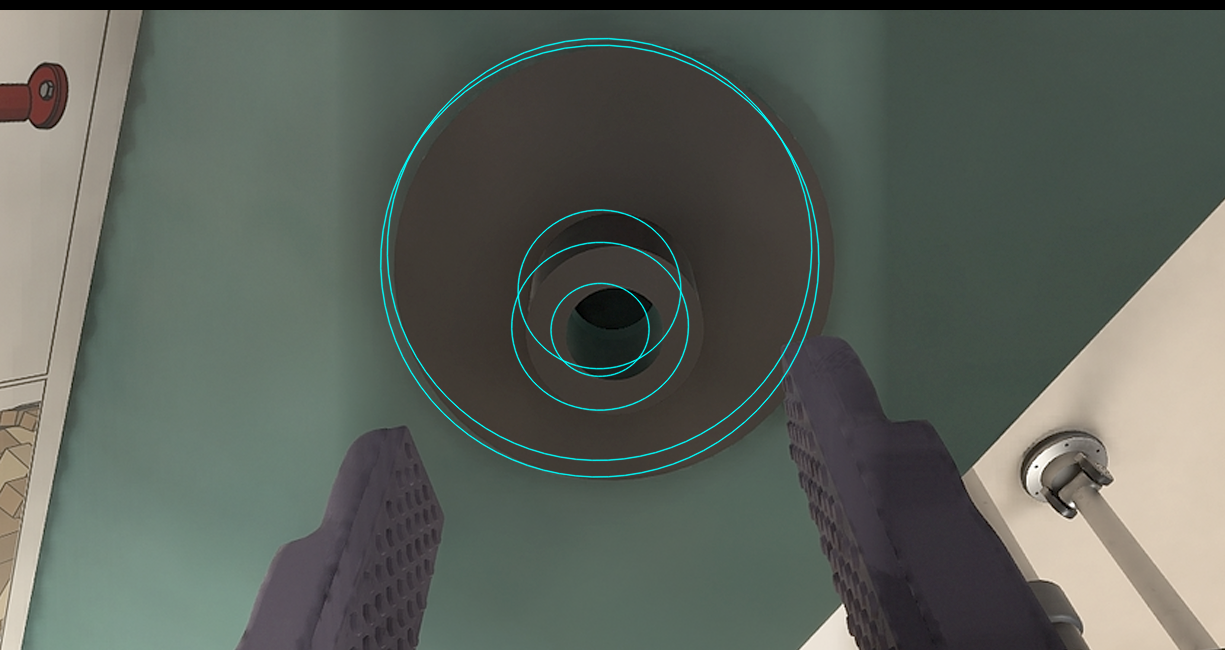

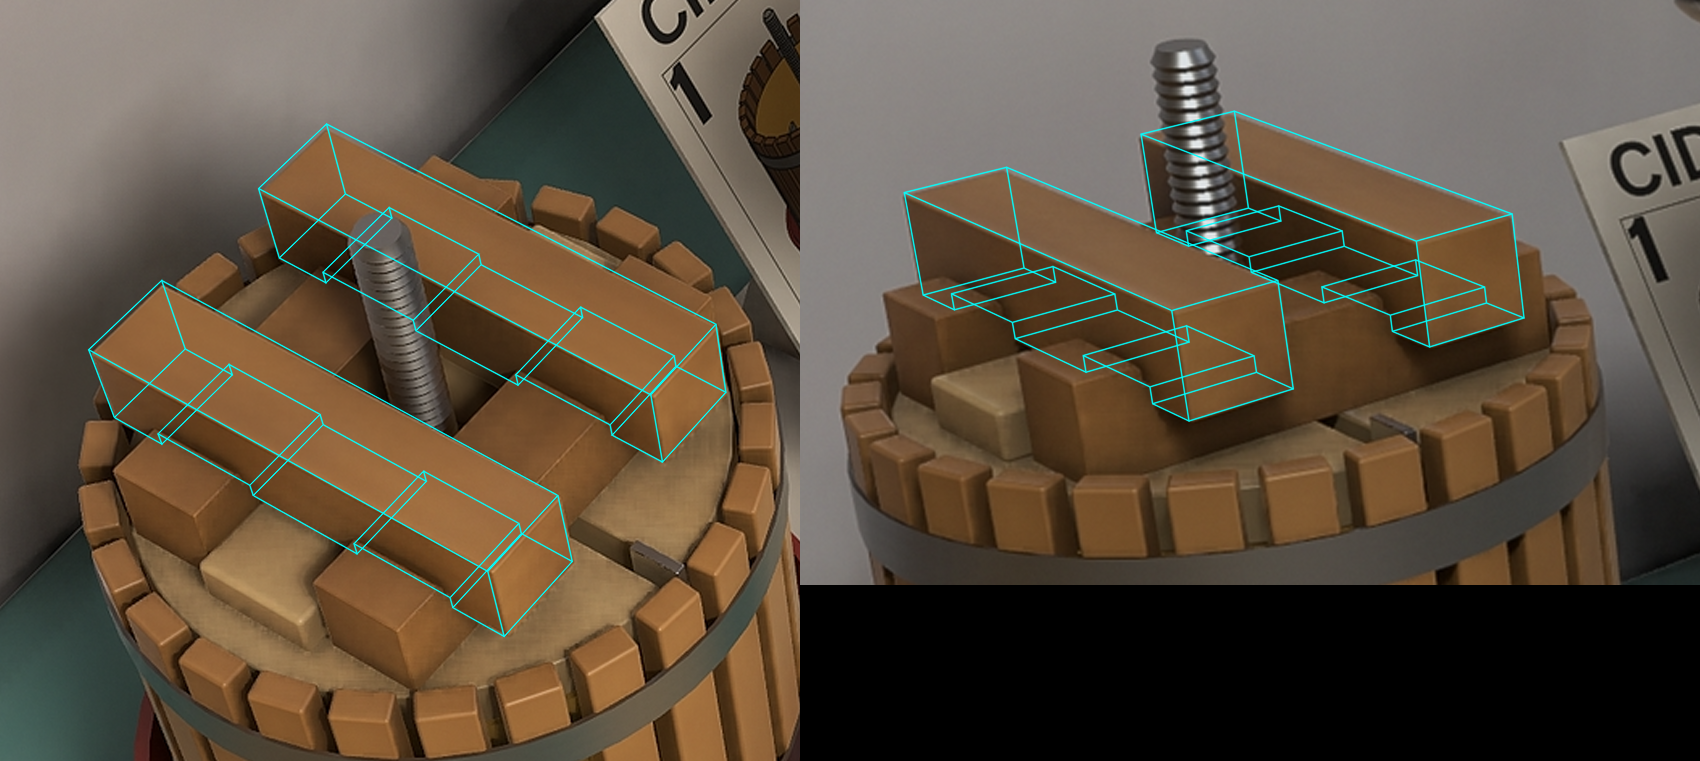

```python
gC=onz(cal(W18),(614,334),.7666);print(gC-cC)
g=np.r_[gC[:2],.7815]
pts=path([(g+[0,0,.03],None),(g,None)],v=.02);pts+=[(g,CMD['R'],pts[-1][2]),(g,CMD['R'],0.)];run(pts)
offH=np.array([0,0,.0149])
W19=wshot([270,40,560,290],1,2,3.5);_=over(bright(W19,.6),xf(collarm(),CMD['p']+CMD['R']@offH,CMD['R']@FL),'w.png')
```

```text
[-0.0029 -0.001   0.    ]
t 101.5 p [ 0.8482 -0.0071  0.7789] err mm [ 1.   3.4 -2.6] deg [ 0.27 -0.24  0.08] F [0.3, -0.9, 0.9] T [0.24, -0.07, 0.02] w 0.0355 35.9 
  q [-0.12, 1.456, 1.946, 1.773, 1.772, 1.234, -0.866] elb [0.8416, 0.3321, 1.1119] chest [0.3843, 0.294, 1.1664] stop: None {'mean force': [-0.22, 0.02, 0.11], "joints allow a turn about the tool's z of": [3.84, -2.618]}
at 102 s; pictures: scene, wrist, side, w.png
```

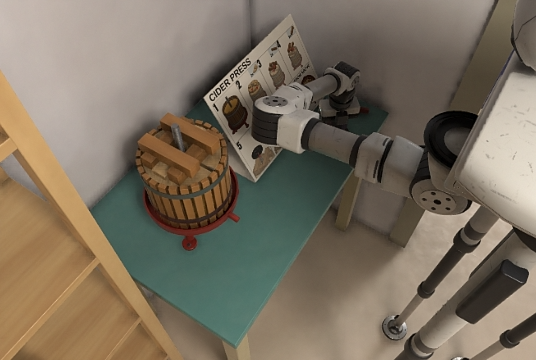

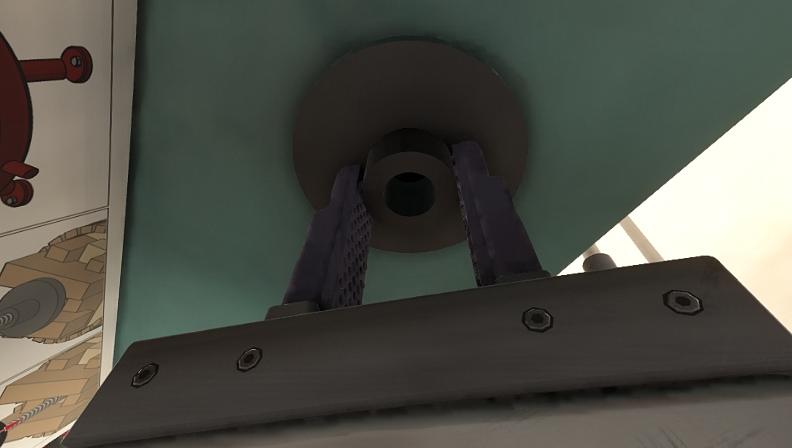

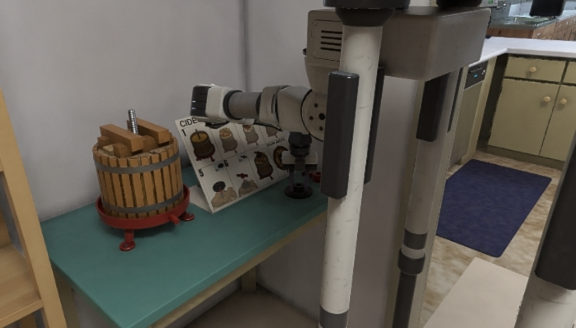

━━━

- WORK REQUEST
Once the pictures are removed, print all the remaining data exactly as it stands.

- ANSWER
```python
gC=onz(cal(W18),(614,334),.7666);print(gC-cC)
g=np.r_[gC[:2],.7815]
pts=path([(g+[0,0,.03],None),(g,None)],v=.02);pts+=[(g,CMD['R'],pts[-1][2]),(g,CMD['R'],0.)];run(pts)
offH=np.array([0,0,.0149])
W19=wshot([270,40,560,290],1,2,3.5);_=over(bright(W19,.6),xf(collarm(),CMD['p']+CMD['R']@offH,CMD['R']@FL),'w.png')
```

```text
[-0.0029 -0.001   0.    ]
t 101.5 p [ 0.8482 -0.0071  0.7789] err mm [ 1.   3.4 -2.6] deg [ 0.27 -0.24  0.08] F [0.3, -0.9, 0.9] T [0.24, -0.07, 0.02] w 0.0355 35.9 
  q [-0.12, 1.456, 1.946, 1.773, 1.772, 1.234, -0.866] elb [0.8416, 0.3321, 1.1119] chest [0.3843, 0.294, 1.1664] stop: None {'mean force': [-0.22, 0.02, 0.11], "joints allow a turn about the tool's z of": [3.84, -2.618]}
at 102 s; pictures: scene, wrist, side, w.png
```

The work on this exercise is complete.